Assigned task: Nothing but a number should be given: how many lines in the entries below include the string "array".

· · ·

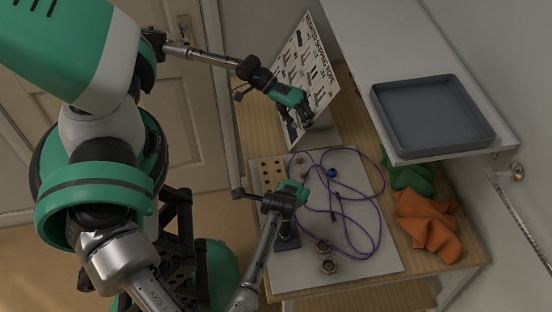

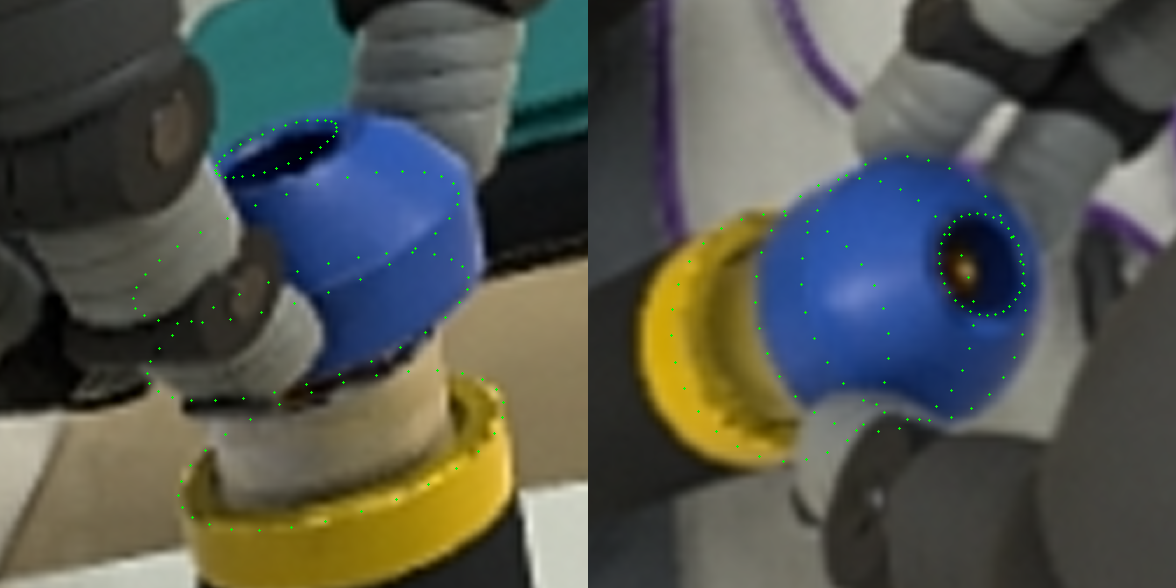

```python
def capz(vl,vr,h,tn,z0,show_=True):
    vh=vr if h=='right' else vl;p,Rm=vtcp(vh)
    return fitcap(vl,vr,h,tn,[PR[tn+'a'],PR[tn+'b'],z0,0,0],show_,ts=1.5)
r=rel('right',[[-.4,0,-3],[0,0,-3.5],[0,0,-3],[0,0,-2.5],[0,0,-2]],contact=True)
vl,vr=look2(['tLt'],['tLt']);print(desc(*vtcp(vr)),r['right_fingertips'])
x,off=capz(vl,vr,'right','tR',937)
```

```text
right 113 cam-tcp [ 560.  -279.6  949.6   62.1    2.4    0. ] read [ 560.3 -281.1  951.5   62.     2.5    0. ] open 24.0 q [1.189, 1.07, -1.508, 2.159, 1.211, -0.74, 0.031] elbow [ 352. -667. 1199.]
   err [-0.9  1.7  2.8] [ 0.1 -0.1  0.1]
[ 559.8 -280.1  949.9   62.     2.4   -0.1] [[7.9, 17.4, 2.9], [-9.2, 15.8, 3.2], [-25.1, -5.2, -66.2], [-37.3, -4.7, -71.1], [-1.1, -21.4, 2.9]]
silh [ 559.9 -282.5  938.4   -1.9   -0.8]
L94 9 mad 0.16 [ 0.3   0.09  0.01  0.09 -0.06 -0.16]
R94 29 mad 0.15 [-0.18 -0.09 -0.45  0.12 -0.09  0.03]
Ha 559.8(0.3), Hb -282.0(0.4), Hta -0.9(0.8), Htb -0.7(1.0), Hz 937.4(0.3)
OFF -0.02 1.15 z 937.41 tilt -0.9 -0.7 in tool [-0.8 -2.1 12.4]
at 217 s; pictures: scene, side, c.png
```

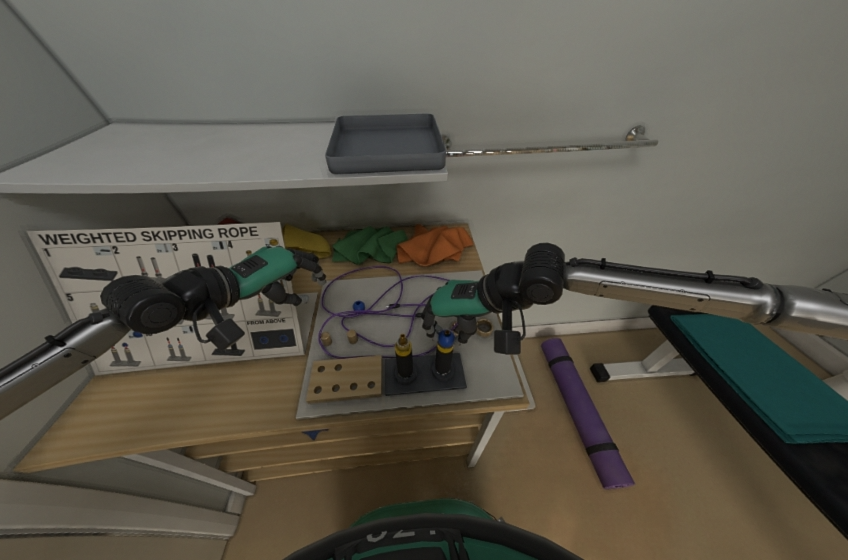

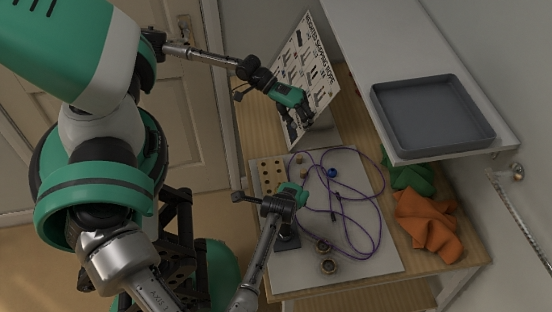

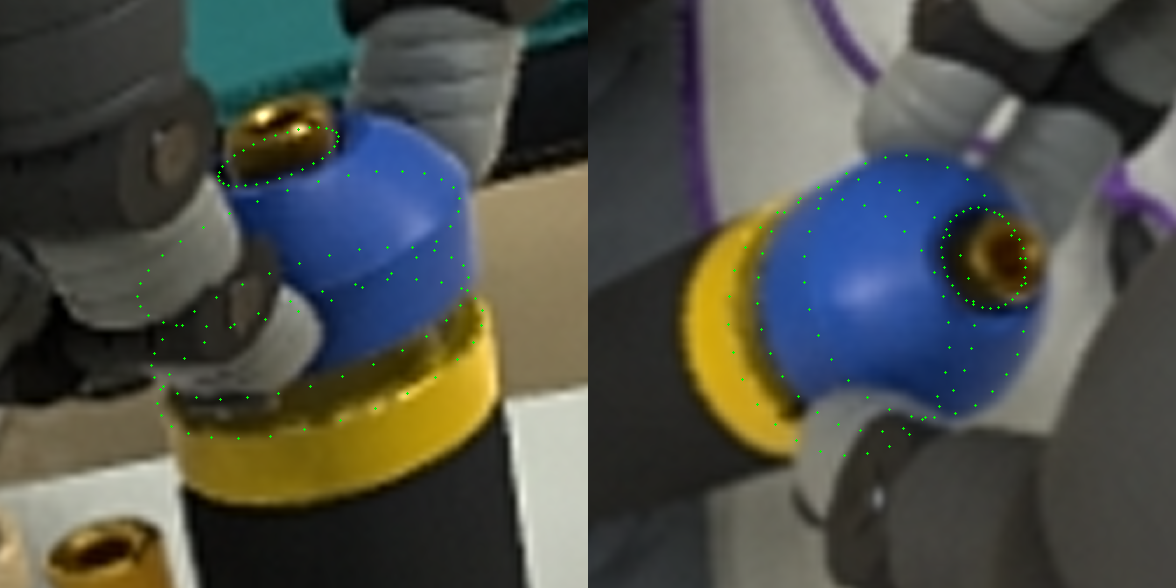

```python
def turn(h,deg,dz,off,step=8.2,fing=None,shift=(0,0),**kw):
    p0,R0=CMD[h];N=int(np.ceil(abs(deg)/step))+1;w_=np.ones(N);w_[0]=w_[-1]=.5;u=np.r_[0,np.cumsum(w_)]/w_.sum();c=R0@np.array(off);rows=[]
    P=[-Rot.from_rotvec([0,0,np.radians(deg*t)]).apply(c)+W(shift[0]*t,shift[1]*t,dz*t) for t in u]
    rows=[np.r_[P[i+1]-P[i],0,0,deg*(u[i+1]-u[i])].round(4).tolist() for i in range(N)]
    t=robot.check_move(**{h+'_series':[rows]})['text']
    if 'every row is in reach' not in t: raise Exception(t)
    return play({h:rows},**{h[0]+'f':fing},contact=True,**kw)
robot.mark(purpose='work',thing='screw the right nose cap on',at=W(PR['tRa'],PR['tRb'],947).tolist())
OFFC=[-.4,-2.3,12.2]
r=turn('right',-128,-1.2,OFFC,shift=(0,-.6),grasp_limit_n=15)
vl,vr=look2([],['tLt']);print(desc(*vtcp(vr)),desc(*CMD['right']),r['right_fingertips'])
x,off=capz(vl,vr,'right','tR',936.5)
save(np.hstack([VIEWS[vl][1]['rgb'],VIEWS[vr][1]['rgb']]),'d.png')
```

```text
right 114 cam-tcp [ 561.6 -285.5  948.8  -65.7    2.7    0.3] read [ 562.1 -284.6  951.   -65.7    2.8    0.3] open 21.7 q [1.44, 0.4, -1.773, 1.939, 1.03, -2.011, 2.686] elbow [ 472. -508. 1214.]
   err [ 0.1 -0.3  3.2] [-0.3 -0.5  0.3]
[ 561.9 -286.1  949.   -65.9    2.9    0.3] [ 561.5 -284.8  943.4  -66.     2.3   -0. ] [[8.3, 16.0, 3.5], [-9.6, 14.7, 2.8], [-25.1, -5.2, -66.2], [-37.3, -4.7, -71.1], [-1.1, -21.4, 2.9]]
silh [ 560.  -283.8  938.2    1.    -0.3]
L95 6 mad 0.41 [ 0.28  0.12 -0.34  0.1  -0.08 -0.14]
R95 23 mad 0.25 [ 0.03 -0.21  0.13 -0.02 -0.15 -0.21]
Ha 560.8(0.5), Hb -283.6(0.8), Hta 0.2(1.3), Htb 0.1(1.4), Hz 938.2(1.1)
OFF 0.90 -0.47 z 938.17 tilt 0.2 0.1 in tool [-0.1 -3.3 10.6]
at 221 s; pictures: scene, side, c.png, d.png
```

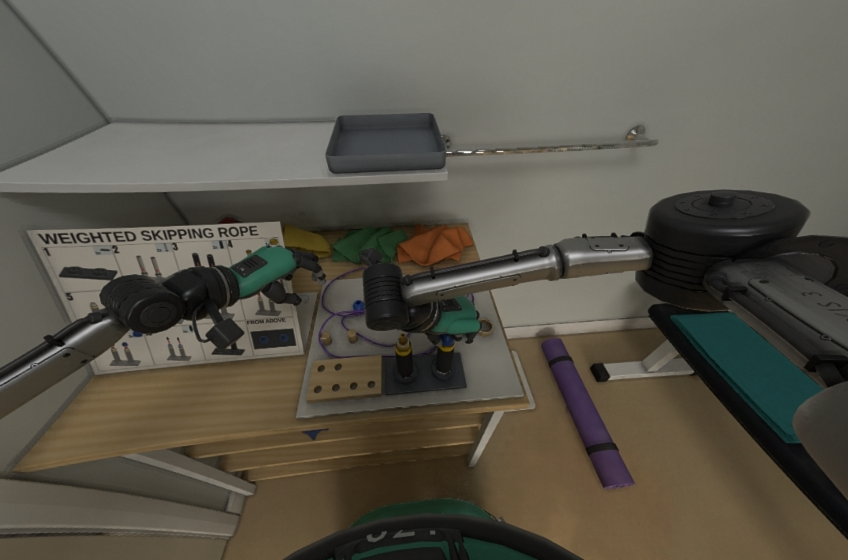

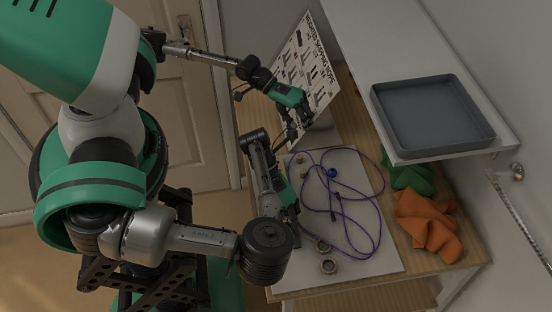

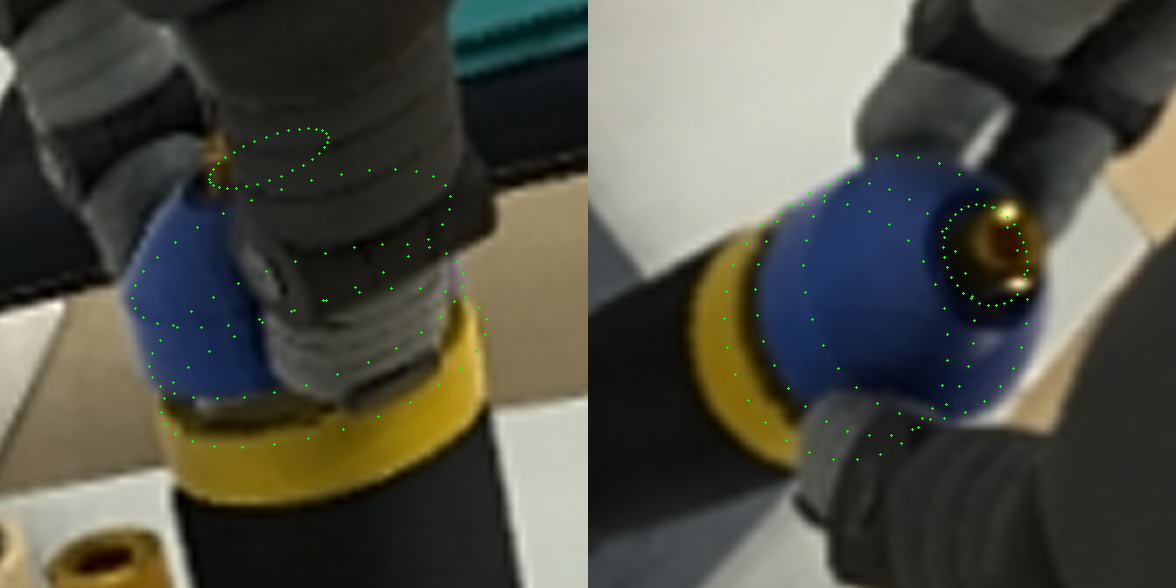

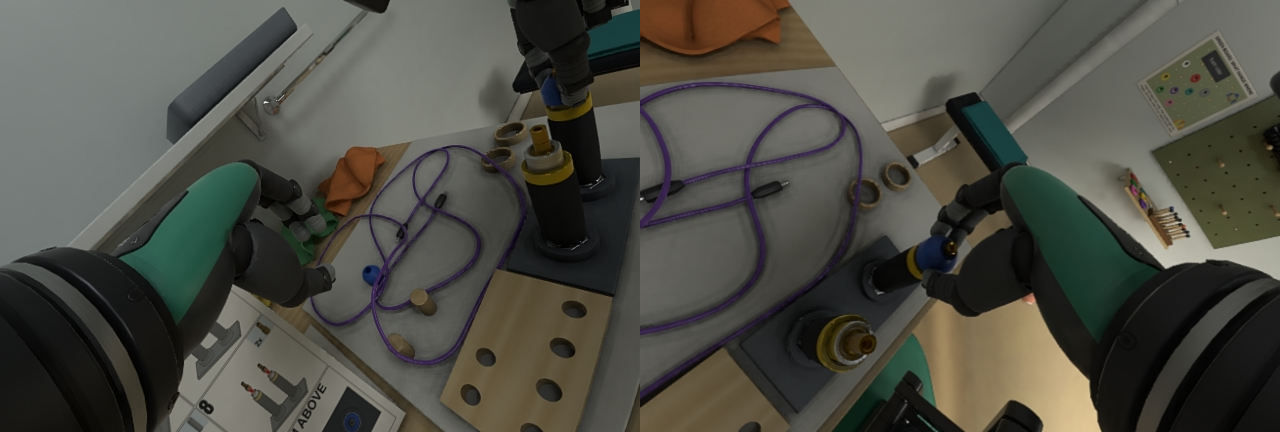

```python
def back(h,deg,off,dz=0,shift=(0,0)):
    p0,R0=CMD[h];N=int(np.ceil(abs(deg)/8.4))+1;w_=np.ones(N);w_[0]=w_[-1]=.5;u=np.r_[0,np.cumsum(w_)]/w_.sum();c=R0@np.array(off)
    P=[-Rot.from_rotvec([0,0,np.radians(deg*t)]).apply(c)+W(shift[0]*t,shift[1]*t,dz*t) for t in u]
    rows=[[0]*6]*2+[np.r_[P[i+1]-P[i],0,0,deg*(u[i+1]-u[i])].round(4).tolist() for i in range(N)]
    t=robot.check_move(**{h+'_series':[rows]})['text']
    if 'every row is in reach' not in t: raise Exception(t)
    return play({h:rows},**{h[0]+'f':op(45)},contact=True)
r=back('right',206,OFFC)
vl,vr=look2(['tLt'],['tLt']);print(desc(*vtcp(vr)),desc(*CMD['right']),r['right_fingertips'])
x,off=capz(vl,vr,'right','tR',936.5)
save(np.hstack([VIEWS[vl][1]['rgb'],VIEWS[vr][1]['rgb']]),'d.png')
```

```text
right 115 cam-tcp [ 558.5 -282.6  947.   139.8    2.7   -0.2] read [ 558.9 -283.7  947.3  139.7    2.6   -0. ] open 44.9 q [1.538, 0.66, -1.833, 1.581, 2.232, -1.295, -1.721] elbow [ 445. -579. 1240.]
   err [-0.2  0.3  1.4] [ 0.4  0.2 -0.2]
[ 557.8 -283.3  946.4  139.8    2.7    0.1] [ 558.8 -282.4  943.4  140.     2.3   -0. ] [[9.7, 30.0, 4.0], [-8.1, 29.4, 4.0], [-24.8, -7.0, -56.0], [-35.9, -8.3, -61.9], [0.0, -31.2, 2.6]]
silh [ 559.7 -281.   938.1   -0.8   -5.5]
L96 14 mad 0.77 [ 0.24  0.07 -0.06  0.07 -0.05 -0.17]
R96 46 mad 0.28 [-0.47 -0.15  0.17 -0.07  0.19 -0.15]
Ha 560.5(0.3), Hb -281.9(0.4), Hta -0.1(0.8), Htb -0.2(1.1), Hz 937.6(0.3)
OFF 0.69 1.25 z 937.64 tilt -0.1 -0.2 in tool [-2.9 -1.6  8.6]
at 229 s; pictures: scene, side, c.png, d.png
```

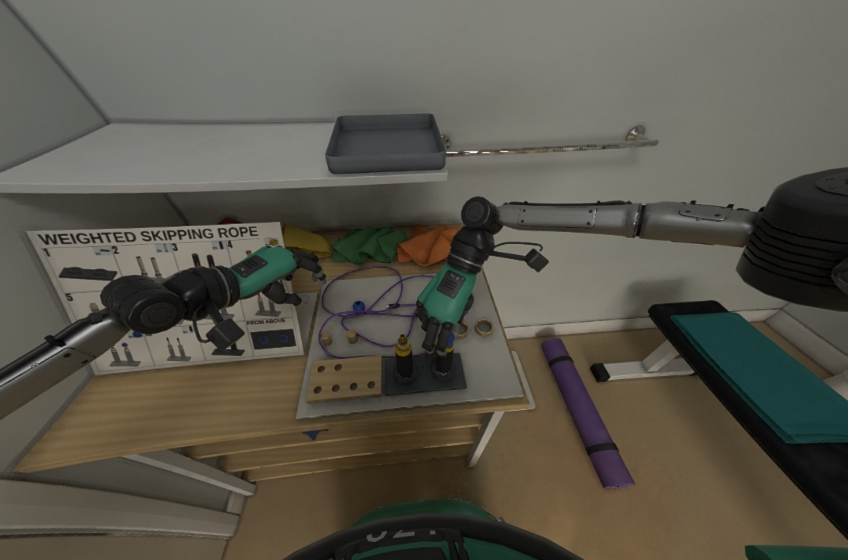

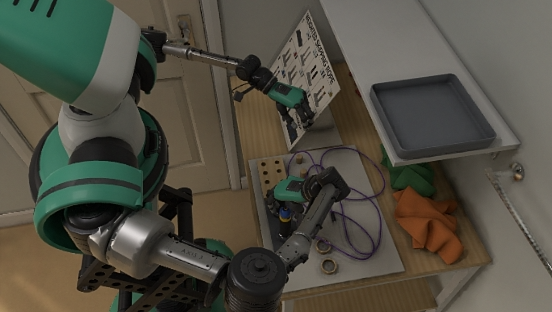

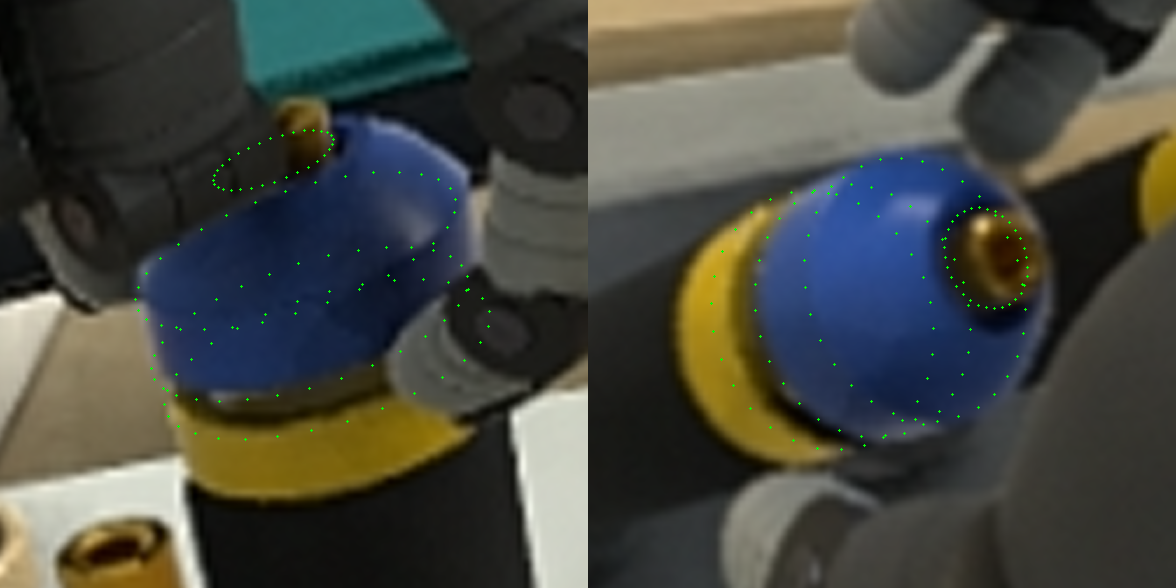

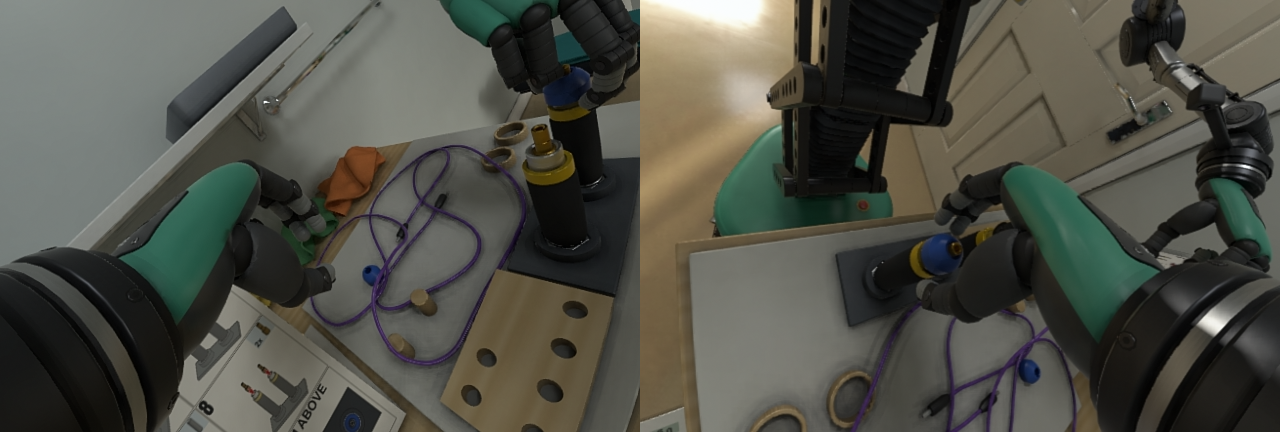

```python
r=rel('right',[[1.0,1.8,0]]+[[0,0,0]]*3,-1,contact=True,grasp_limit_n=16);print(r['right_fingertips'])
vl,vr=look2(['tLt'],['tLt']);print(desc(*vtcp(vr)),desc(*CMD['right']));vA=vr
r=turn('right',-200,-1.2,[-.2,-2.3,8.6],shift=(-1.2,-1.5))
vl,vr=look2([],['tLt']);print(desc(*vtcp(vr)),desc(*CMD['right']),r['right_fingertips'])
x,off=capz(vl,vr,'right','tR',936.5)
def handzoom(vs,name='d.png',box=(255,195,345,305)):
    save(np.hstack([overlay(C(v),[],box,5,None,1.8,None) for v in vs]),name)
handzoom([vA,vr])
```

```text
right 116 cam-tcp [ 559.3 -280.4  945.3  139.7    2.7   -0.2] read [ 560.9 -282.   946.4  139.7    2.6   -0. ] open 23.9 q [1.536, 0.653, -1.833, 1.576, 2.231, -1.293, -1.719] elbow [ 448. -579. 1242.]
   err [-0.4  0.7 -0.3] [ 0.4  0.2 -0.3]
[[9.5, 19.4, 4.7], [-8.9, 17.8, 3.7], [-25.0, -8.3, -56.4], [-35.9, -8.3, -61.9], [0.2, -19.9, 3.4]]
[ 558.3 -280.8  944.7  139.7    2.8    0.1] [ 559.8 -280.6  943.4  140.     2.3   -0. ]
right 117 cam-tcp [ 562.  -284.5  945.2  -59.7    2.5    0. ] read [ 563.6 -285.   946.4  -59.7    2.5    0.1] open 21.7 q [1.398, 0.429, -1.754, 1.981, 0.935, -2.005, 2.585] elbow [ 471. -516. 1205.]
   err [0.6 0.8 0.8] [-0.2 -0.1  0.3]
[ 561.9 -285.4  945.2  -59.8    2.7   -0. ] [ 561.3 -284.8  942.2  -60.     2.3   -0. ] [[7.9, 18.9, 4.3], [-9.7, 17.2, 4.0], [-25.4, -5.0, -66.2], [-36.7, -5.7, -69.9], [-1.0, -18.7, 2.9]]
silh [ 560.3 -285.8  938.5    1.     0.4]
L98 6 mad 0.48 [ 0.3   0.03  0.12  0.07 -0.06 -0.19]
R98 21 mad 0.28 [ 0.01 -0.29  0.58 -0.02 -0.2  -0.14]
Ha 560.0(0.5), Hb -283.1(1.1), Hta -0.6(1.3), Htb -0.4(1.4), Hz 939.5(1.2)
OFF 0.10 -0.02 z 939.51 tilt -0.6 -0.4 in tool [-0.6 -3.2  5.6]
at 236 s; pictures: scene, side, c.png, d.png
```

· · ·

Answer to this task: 2